Those who wish to spy and steal on the Internet continuously hit a wall when it comes to crypto algorithms, leaving no alternative but to find a way to subvert the technology in order to reach their targets.

In response, security and privacy experts, as well as cryptographers, have urged companies to turn HTTPS on by default for web-based services such as email and social networking. A group of researchers from UC Berkeley, however this week published a paper, that explains new attacks that aid in the analysis of encrypted traffic to learn personal details about the user, right down to possible health issues, financial affairs and even sexual orientation.
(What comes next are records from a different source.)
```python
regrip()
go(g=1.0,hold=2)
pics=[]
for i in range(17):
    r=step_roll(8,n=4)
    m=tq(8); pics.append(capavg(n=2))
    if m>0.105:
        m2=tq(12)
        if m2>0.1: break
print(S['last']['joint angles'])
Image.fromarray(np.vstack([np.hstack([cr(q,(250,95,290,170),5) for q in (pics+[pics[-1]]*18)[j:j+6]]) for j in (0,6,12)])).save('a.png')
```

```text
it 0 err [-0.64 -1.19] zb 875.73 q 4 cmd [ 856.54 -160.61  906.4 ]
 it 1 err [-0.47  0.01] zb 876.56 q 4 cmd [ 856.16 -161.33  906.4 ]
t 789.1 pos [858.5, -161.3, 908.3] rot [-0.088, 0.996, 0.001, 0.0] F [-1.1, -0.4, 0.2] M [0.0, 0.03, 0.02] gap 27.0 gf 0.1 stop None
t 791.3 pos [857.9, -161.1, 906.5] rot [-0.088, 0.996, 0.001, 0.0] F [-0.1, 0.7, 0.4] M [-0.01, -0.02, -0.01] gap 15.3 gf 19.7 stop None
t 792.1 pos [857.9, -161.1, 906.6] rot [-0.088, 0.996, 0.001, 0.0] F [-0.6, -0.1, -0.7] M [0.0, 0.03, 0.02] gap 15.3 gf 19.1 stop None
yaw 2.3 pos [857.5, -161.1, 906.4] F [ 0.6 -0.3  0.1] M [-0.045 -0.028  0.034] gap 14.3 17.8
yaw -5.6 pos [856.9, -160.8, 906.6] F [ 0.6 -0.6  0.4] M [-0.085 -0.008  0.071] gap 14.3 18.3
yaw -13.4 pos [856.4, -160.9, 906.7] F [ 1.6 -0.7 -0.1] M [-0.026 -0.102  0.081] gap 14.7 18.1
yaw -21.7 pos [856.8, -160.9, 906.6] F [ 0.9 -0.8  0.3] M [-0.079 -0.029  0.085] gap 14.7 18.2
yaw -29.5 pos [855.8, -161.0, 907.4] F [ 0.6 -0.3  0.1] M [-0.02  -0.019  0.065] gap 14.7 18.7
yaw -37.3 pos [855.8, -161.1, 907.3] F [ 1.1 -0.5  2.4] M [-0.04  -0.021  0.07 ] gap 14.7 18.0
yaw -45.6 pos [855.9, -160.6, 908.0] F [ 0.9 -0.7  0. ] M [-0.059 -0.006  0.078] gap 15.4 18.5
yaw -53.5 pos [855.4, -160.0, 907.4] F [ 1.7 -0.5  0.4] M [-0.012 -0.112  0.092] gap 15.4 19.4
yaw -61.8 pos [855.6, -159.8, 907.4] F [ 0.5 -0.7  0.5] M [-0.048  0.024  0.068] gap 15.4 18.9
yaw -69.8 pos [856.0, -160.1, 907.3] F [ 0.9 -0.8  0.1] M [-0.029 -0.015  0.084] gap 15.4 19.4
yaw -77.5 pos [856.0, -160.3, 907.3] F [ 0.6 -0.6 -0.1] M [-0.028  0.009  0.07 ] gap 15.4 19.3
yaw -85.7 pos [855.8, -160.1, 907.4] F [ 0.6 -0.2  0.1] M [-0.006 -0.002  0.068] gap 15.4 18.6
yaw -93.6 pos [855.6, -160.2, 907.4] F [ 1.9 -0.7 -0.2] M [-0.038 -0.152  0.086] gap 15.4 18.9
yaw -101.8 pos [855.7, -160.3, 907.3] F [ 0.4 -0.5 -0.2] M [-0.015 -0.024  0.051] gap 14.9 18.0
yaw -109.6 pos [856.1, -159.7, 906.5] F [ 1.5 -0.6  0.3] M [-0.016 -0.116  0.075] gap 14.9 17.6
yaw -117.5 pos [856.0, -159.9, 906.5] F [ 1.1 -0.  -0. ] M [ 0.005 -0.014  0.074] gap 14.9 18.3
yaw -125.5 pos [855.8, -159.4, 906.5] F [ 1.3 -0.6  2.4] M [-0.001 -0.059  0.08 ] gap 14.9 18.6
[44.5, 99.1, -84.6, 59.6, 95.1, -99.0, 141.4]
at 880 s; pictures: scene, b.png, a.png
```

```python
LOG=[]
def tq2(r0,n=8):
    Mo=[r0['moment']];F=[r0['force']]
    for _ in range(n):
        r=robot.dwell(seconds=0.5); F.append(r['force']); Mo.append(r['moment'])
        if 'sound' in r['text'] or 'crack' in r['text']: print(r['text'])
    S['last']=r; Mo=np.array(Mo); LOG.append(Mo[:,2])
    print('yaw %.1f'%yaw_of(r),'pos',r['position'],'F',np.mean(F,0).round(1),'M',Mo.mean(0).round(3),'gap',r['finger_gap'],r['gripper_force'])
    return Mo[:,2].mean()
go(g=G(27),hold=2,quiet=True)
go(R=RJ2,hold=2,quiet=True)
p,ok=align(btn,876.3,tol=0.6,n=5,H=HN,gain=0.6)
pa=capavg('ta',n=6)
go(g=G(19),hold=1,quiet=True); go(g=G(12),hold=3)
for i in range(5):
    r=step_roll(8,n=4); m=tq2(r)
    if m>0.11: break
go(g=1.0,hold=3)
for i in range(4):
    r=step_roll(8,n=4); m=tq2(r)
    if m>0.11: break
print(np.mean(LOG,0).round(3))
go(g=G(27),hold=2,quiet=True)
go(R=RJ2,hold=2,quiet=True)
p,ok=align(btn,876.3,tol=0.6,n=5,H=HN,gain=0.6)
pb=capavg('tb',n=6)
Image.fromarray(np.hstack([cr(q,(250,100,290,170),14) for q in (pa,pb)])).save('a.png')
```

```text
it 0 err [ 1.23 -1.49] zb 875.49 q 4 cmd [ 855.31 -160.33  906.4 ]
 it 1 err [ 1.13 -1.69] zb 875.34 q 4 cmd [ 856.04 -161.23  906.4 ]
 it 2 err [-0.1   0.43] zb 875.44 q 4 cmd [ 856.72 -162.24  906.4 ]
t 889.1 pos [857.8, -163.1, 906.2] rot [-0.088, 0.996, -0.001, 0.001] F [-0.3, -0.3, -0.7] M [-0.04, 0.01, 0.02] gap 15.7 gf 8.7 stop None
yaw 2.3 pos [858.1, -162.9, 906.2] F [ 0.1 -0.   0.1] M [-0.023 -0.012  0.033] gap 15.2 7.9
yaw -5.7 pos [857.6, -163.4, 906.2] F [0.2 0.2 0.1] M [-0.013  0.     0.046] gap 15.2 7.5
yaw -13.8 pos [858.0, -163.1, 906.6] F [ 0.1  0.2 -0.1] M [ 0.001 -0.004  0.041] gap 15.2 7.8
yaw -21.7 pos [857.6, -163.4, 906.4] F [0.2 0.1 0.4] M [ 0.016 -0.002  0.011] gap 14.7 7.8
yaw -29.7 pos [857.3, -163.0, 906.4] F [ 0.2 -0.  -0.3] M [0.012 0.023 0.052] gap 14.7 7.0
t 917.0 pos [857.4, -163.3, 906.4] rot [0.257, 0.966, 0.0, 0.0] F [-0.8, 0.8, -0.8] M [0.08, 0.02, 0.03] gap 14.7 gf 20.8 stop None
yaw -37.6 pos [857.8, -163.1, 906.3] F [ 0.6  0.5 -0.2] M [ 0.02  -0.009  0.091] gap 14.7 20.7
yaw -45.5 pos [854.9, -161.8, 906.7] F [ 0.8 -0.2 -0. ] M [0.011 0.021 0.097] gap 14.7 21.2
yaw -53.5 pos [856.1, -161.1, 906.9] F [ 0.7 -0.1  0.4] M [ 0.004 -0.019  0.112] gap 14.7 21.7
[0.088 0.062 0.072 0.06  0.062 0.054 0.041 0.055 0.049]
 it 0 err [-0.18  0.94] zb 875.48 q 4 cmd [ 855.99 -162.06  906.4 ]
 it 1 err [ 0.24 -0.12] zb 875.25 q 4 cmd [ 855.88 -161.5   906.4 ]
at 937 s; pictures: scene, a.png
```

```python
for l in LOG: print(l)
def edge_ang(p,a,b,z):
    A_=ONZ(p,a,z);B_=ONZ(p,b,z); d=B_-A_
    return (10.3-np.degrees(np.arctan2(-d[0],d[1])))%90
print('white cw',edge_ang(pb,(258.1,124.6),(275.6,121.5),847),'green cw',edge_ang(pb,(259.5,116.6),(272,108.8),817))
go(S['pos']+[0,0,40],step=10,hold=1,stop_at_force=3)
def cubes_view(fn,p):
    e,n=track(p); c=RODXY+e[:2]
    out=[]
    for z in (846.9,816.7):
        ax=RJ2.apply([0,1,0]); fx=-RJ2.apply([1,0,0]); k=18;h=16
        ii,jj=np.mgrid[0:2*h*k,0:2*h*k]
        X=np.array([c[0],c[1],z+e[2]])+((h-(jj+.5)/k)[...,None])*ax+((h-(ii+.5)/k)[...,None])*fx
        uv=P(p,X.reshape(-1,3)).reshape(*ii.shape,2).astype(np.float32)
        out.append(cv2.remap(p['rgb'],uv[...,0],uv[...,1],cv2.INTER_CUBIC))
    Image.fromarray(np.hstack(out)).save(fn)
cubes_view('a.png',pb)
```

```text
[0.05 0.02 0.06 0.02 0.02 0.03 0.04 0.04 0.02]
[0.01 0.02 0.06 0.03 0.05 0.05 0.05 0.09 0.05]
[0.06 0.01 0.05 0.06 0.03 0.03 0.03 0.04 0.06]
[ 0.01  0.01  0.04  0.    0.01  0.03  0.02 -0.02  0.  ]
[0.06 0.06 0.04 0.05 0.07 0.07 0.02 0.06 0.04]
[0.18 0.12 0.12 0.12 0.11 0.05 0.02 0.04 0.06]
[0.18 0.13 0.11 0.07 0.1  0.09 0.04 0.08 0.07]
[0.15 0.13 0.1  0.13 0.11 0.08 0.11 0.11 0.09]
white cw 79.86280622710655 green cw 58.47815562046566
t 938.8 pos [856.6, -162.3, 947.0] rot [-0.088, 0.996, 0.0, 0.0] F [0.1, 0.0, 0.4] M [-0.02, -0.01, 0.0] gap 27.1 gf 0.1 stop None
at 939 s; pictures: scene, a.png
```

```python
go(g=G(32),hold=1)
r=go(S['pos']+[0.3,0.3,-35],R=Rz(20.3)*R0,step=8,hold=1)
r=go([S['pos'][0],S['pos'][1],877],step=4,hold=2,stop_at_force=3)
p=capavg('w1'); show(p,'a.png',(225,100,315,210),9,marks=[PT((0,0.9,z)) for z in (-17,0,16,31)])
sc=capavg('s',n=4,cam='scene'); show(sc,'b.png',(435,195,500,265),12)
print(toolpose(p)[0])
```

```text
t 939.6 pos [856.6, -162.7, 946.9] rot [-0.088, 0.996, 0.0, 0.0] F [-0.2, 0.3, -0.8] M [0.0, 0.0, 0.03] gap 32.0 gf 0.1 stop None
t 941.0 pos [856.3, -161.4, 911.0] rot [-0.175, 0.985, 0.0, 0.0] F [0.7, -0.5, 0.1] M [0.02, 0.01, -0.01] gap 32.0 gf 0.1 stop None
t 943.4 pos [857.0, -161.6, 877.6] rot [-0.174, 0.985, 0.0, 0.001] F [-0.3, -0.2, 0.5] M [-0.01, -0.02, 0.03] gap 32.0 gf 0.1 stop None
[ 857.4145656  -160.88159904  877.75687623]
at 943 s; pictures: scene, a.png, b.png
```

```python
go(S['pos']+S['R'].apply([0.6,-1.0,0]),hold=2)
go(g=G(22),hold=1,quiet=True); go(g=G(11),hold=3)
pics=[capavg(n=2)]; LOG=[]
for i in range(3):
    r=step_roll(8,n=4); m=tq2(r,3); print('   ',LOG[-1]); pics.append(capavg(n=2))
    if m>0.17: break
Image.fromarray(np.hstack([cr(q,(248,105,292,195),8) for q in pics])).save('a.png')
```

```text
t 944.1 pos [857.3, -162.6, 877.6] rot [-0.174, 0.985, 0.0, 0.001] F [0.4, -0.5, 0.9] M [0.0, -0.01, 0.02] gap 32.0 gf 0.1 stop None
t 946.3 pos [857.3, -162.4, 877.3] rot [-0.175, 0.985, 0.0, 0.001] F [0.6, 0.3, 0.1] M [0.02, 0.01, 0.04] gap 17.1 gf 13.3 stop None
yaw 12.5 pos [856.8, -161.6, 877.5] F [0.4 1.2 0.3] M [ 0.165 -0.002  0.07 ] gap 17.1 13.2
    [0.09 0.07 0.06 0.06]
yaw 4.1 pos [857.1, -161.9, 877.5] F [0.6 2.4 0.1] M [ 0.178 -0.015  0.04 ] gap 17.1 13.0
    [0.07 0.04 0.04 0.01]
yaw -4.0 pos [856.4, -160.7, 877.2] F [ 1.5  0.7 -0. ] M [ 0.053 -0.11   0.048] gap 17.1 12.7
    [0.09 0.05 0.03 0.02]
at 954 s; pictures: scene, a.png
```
The paper “I Know Why You Went to the Clinic: Risks and Realization of HTTPS Traffic Analysis” builds on previously successful research on SSL traffic analysis, Tor and SSH tunneling exposing vulnerabilities in HTTPS leading to precise attacks on the protocol that expose sensitive personal information.

The researchers—Brad Miller, Ling Huang, A.D. Joseph and J.D. Tygar—developed new attack techniques they tested against 600 leading healthcare, finance, legal services and streaming video sites, including Netflix. Their attack, they said in the paper, reduced errors from previous methodologies more than 3 ½ times. They also demonstrate a defense against this attack that reduces the accuracy of attacks by 27 percent by increasing the effectiveness of packet level defenses in HTTPS, the paper said.

“We design our attack to distinguish minor variations in HTTPS traffic from significant variations which indicate distinct traffic contents,” the paper said. “Minor traffic variations may be caused by caching, dynamically generated content, or user-specific content including cookies. Our attack applies clustering techniques to identify patterns in traffic.”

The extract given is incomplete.